All’uomo che, come ogni altro vivente dall’ameba in su, fugge dal dolore e persegue il piacere, è necessario invece fermarsi e ascoltare anche il proprio dolore, la propria fatica, la propria tristezza. Ascoltare non significa assecondare: ma soffocare quella voce tanto sgradita ottiene solo il risultato di darle un potere nascosto e pervasivo. Far emergere la voce della tristezza invece ci permette di scoprire, anzitutto, che c’è tristezza e tristezza, come c’è gioia e gioia, e come ci sono gioie epidermiche e inconsistenti, atte solo ad avvitarci sempre più su noi stessi, in un disperato tentativo di scappare dalla morte facendoci finire esattamente lì dentro, così ci sono tristezze che non sanno di morte, ma di vita, punture salutari che riattivano la nostra coscienza, pungoli nell’anima con cui lo Spirito Santo ci sprona, con dolcezza e fermezza, a riconsiderare la nostra vita, per un di più possibile.

Come riconoscere questo tipo di tristezza, santa e salutare, da quella mortifera che vorrebbe risucchiarci come in un gorgo nero e farci sparire in un autodistruttivo impulso di morte?

Occorre osservarne il moto: quando una tristezza è da Dio, essa denuncia in modo molto acuto, doloroso, un male in cui siamo, ci spinge ad ammetterlo a noi stessi, ma al contempo ci palesa un oltre, ci mostra una possibilità alternativa per noi, ci spinge a camminare, a cambiare, a riparare.
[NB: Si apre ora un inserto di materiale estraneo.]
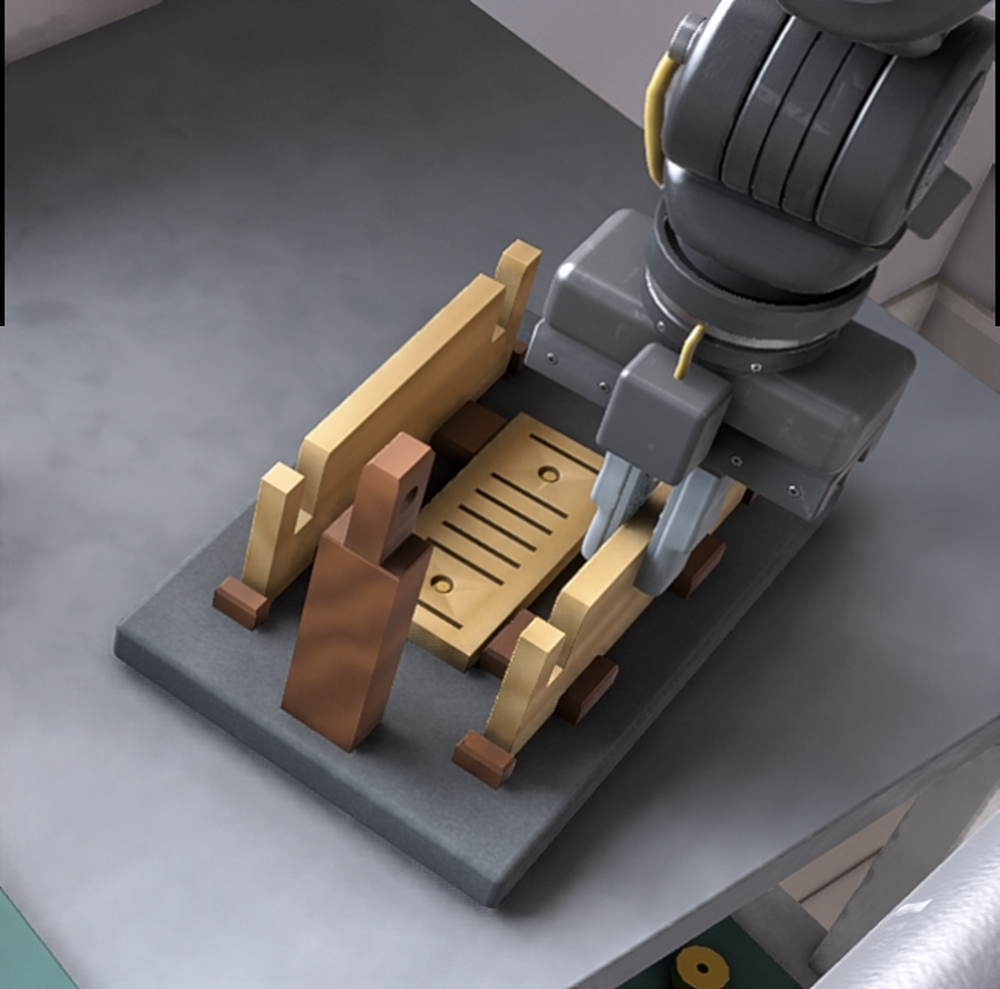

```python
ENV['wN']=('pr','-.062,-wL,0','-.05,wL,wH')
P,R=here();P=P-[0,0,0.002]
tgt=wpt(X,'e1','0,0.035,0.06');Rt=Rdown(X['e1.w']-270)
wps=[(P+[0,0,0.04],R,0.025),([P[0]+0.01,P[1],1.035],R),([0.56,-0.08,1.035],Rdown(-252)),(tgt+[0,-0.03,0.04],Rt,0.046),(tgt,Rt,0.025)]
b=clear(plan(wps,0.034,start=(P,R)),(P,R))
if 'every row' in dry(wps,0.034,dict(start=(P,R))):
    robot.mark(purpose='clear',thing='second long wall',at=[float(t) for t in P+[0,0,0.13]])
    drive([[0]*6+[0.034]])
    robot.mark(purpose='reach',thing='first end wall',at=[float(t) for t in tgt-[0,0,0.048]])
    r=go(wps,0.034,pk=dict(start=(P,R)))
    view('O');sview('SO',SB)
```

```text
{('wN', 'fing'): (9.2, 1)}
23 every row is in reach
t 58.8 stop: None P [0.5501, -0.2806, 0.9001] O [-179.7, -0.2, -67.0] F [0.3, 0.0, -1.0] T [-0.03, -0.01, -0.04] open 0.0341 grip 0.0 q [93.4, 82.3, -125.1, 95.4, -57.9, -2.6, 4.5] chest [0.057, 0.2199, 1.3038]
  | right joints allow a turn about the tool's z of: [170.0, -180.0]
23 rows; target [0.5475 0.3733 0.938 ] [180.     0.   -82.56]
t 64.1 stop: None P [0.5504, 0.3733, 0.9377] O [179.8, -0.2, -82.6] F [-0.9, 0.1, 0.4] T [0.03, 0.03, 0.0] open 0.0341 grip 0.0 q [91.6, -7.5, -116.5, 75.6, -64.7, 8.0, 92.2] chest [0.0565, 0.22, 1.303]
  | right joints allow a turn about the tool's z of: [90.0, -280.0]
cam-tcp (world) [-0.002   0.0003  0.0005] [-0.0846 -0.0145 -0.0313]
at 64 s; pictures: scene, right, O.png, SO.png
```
Ci attiva.

Quando invece la tristezza è dal nemico, che attaccando la nostra mente con argomenti cavillosi e tormentanti vuole impedirci di progredire nel bene, ha delle caratteristiche molto diverse: anzitutto, ha sempre il passato come argomento, nella forma del rimorso, del rimpianto, del rancore, del senso di colpa, ecc. In questo modo ci inchioda, inducendoci a vedere che non ci sono per noi possibilità di cambiamento, e che la cosa migliore da fare è rassegnarsi, fermarsi, sdraiarsi al buio. Questo secondo tipo di tristezza ci spegne.

Mentre la tristezza che viene da Dio è costruttiva perché ci invoglia a riconsiderare sotto una luce diversa la nostra vita, quella che viene dalla tentazione ci vuole scoraggiare dal progredire, presentandoci un’idea cristallizzata, stagnante, di noi e delle nostre mancanze (sia nel senso di colpe, che di vuoti).

È chiaro che per imparare a distinguere questi due tipi di disagio occorre avere il coraggio di guardarli da vicino anzitutto ammettendoli: troppo spesso, anche negli ambienti di Chiesa, si evade in un ottimismo trionfalistico che alimenta illusioni anziché dissiparle. I Cristiani non devono avere paura di tematizzare il buio, perché la Resurrezione del Signore riempie di luce tutti gli spazi bui della vita, tutte le tristezze, tutte le morti. Integrando il disagio e imparando a riconoscerne la voce, anzi, le voci, non saremo più “sballottati qua e là”, ma sapremo accogliere le emozioni costruttivamente, sotto la guida della ragione e della volontà illuminate dallo Spirito.